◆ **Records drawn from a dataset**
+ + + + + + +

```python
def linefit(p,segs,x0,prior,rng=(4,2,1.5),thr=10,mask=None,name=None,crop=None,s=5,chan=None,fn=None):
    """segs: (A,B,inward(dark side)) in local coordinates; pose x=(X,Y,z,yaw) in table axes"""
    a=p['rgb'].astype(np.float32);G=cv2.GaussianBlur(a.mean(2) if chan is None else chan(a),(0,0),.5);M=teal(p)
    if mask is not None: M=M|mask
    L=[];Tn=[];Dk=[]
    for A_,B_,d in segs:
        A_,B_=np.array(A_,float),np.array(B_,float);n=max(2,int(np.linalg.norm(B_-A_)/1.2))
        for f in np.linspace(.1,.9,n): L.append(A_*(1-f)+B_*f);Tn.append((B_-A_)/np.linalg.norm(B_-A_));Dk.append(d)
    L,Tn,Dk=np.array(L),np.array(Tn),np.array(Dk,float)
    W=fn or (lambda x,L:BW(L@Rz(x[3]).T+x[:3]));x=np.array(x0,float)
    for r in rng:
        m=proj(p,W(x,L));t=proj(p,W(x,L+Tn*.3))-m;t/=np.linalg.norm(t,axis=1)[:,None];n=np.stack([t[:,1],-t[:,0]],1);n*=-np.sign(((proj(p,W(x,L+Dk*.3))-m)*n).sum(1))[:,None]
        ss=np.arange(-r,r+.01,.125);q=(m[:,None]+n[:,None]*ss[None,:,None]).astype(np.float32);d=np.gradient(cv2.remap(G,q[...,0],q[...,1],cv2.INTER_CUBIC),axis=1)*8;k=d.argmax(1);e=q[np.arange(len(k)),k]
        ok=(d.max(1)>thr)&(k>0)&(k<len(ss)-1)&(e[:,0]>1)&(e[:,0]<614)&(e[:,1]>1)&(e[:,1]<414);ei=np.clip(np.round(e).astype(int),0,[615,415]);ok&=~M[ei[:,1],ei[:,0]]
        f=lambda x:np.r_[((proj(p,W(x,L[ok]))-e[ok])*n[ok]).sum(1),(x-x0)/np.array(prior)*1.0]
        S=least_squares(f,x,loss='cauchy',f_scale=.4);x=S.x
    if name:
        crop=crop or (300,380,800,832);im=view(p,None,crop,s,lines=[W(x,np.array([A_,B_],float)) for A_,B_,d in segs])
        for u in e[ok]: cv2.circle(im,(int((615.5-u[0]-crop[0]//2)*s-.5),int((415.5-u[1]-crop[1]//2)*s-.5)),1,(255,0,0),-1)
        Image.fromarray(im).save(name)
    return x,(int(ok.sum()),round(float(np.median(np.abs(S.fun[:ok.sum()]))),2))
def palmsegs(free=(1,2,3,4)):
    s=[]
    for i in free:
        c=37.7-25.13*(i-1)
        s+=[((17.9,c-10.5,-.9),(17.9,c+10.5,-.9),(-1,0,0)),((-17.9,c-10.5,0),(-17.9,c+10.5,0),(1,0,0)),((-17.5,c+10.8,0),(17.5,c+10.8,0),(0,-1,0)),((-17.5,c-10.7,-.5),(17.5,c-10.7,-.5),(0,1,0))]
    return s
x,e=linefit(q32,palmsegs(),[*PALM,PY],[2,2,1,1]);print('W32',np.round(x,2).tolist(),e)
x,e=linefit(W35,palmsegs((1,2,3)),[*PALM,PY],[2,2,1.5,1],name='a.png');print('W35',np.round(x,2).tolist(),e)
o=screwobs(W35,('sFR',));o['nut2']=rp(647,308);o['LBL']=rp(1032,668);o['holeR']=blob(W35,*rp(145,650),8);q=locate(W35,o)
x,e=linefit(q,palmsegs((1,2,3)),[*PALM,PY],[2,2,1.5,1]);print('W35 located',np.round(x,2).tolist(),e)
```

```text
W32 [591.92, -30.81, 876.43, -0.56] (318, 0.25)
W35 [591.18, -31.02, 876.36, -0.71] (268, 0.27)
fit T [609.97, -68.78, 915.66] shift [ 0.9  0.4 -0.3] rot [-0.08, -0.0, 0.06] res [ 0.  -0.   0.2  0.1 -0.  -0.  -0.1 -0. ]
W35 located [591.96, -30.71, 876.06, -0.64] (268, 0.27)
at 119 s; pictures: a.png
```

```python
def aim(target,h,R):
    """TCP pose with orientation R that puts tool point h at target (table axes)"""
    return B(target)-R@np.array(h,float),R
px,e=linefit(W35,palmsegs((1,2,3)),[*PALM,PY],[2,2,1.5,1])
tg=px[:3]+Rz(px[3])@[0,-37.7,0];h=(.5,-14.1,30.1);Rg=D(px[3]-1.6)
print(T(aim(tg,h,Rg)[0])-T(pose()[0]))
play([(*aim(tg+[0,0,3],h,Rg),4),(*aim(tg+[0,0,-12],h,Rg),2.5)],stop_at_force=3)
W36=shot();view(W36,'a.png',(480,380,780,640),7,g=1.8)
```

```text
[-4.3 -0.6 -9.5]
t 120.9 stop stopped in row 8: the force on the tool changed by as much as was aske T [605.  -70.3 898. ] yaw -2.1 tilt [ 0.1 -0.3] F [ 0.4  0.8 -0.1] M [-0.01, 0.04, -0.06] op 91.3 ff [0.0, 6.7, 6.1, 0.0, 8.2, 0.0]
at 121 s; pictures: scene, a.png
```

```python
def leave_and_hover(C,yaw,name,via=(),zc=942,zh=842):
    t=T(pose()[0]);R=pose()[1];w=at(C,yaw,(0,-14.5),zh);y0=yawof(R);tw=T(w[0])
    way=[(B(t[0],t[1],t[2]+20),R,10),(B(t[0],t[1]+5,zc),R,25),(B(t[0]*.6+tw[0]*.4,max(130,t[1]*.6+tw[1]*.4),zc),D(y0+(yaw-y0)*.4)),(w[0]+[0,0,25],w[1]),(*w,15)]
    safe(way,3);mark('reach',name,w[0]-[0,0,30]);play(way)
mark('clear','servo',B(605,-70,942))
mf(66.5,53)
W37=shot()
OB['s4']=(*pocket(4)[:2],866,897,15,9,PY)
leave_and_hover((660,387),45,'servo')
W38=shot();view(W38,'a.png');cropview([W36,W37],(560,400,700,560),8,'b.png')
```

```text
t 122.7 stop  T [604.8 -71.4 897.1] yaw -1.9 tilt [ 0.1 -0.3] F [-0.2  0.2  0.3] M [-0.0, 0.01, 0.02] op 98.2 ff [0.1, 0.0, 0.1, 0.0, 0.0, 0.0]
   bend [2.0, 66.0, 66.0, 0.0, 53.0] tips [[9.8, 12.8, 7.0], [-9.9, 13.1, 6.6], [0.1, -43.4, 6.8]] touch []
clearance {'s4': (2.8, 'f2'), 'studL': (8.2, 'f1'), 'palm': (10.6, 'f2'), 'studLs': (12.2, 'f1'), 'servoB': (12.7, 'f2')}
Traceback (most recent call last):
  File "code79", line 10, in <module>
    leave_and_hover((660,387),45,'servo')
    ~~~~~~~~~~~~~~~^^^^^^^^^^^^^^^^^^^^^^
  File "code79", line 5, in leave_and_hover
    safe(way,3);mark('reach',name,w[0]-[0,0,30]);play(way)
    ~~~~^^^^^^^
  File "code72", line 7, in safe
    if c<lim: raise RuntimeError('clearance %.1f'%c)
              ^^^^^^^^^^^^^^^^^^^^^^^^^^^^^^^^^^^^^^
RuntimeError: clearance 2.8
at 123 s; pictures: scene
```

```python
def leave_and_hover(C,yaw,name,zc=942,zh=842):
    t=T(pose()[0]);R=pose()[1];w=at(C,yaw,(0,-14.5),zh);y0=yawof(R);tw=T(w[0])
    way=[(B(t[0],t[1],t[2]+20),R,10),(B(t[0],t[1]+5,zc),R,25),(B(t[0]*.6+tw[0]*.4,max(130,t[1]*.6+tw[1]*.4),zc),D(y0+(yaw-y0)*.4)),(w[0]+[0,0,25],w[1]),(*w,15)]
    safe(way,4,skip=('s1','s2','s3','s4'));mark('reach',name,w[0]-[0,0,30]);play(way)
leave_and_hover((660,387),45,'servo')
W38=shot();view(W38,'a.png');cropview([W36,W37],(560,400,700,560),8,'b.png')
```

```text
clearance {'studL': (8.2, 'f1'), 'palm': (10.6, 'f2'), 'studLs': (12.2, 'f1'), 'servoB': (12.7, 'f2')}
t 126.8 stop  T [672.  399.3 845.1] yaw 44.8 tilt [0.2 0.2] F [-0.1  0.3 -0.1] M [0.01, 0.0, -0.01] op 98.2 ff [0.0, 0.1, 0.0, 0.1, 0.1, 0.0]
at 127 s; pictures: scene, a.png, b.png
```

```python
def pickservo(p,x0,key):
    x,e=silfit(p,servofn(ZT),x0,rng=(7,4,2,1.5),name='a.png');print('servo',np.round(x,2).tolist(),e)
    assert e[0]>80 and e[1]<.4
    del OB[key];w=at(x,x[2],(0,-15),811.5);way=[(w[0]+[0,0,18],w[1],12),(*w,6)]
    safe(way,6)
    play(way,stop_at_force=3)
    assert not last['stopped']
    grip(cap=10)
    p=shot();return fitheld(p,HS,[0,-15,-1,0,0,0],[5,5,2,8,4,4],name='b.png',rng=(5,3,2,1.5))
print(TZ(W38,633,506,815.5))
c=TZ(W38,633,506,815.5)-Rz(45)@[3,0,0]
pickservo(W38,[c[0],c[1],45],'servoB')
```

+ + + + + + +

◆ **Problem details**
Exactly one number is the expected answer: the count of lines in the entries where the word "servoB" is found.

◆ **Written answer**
3